Wednesday, August 29, 2007

Inflation Omens

Once again The Instapundit links to an interesting article. This time it is Megan McArdle's post on America: Exporting High Wages.
I'm always bemused by globalisation doomsday scenarios in which all of our jobs move to China (or India) in order to take advantage of low-wage workers. If we really do lose all of our high-productivity jobs, and no longer make anything worth having, why would the Indians and Chinese continue to ship us software programs and flat screen televisions?
The other reason this doesn't work, of course, is that as these economies expand, demand for workers pushes up their wages.
Ms. McArdle links to this NYTimes article on this very subject. Wages Up in China AS Young Workers Grow Scarce

I spent a significant part of the last three years working in India training derivative traders and I saw the same phenomenon ocurring as described in the Times article. Wages rising fast but, more importantly a shortage of truly qualified workers. India has an enormous population of uneducated lower class workers. Those workers however need a great deal of education before they can step in and work in the call centers or programming shops. The cheap cheap labor era is over in India. The same appears to be ocurring in China. The impact will be higher inflation in the developed world than we have seen in the past decade.
I am in my fifties and I think my clothing expenses have been about the same for 20 years. granted I wear khakis and golf shirts all the time but still they don't seem any more costly now. Certainly electronic equipment such as computers have gotten far better and at less cost. All of this is due to low cost labor at the manufacturing countries and has partilly offset the soaring cost of services provided locally.
Absent a deflationary debt contraction ( no certainty ) wage pressures in China and India are going to diminish the deflationary contribution we have gotten used to from those countries products. i feel quite certain that my golf shirts will cost a lot more in ten years.

5 comments:

Anonymous said...

Well, there's always Myanmar and Africa...

Anonymous said...

The great majority, and maybe on a compounded basis almost all, of the drop in cost of electronic goods was due to technological advances. The cheaper wages in other countries were a big factor in shifting production away from the united states but electronics prices were dropping rapidly before that shift and regardless of that shift.

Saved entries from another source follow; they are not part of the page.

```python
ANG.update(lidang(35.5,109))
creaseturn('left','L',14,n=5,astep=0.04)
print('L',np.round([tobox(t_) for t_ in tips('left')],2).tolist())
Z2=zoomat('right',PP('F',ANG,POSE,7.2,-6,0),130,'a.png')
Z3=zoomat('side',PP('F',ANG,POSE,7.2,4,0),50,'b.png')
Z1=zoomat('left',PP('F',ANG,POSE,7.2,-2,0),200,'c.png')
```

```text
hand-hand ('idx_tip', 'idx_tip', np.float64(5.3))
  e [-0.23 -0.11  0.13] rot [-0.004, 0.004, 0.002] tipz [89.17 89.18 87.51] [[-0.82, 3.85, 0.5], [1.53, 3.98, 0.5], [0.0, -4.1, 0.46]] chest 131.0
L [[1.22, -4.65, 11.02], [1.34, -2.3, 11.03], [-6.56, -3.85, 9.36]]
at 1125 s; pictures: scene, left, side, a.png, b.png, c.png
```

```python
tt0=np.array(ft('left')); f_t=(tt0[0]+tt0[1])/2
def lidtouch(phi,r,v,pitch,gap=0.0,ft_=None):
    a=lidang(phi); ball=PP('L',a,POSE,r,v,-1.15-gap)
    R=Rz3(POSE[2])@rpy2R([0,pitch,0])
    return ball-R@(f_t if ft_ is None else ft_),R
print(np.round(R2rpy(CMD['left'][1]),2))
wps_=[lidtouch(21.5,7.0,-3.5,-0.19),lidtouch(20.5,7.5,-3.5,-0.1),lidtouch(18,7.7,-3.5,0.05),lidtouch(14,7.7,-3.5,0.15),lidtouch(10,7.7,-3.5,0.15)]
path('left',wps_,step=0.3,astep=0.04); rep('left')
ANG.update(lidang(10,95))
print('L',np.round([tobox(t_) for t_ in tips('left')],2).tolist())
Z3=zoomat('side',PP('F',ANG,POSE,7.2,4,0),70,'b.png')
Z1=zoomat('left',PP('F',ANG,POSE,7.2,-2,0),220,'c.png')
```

As you point out there is still an enormous supply of unemployed uneducated workers. Anything that can be produced by such workers is likely to remain relatively cheap.

BBL Jr said...

I agree with the points made in both comments but reiterate my point that inflation wil bear watching. changes happen at the margin and I am not predicting an explosion of inflation merely the chance of a more defined trend higher. All of this could be swamped by a debt contraction or some kind of central bank policy mistake.

Anonymous said...

The real deflationary pressures come not from cheap labor costs, but from the cummulative impact of information technology driving up productivity. As the recent Economist article points out, productivity gains in China have outpaced the rise in wages. Moreover, the deflationary effect of information technology will not go away any time soon, if ever, because it is based in relentless Moore's Law type curves. Things are going to get cheaper, and cheaper, and cheaper. And if you're still paying the same amount of your budget out for clothes in twenty years, then your clothes will be of very high quality compared to today--incorporating advances in materials and infotech right into the average shirt. Thus is the cumulative impact of computing on productivity.

BBL Jr said...

First of all I want to thank the those who have left comments of such thoughtfulness.
I absolutely agree with anonymous' point about the deflationary impact of information technology and computing power bwhen applied to production of all manner of goods. Where I quibble is that the cheap labor component of labor intensive manufacture has also been a real deflationary input. We have needed these inputs to offset the global expansion of money supply by governments world wide who only increase spending and do not want strong currencies. I fully expect the forces of technology to continue to improve quality of goods and lower their costs as anonymous suggests. In fact biotechnology and eventually nano-technology will likely increase the reach of technology's deflationary effect. But losing any input on the deflationary side shifts the balance.